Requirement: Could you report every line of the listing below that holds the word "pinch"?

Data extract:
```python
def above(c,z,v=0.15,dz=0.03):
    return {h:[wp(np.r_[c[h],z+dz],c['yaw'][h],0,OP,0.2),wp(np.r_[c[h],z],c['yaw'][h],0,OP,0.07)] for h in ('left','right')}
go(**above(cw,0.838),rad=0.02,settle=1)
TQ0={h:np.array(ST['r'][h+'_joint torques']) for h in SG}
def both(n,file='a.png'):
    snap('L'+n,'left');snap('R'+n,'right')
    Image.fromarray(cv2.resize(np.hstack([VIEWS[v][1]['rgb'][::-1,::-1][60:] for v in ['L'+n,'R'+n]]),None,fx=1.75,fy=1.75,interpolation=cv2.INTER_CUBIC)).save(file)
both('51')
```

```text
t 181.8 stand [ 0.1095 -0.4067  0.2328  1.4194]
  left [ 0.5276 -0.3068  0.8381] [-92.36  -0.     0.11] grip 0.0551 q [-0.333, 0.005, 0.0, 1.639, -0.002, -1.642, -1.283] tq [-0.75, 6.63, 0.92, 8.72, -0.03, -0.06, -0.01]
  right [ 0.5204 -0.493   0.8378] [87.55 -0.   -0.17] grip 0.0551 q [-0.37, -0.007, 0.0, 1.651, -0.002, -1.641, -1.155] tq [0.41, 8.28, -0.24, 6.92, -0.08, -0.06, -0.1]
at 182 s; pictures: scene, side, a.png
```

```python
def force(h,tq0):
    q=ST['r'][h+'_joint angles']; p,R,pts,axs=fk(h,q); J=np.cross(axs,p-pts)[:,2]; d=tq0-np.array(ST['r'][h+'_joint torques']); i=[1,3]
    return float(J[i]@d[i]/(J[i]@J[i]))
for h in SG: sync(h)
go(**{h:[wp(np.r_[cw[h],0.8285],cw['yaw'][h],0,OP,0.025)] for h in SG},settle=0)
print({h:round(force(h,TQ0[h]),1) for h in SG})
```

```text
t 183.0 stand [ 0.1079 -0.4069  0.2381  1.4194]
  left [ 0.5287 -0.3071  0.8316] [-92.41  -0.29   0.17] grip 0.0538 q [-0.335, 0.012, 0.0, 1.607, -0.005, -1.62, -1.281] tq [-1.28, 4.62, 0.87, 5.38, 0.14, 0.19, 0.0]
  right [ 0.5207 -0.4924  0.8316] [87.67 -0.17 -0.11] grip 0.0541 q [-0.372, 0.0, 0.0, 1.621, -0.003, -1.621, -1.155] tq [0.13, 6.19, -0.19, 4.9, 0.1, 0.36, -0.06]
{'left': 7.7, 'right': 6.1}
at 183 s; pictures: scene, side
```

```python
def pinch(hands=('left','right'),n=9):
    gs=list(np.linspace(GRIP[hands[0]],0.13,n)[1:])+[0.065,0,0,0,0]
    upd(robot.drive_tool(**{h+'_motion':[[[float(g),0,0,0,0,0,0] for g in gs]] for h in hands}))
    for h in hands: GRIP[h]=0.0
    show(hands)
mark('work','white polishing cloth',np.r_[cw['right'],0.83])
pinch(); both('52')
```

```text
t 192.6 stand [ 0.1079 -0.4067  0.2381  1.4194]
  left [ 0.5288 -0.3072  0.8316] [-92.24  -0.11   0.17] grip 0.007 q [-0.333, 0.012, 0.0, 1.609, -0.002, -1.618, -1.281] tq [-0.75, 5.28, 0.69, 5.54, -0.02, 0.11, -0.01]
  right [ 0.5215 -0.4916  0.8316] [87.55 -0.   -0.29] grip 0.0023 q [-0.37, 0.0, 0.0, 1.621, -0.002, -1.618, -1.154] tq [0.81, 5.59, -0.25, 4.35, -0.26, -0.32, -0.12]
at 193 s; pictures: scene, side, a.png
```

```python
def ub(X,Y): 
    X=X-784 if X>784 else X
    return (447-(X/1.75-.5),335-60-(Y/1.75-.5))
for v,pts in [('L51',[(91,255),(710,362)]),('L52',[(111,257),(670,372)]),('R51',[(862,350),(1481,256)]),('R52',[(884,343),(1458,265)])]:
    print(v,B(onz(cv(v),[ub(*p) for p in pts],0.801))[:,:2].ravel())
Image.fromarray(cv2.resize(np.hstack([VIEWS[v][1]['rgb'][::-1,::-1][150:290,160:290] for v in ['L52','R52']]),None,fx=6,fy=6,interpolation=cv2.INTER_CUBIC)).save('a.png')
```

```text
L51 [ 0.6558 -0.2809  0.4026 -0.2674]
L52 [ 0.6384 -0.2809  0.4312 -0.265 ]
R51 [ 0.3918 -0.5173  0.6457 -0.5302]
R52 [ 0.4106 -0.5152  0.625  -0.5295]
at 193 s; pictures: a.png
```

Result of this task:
def pinch(hands=('left','right'),n=9):
pinch(); both('52')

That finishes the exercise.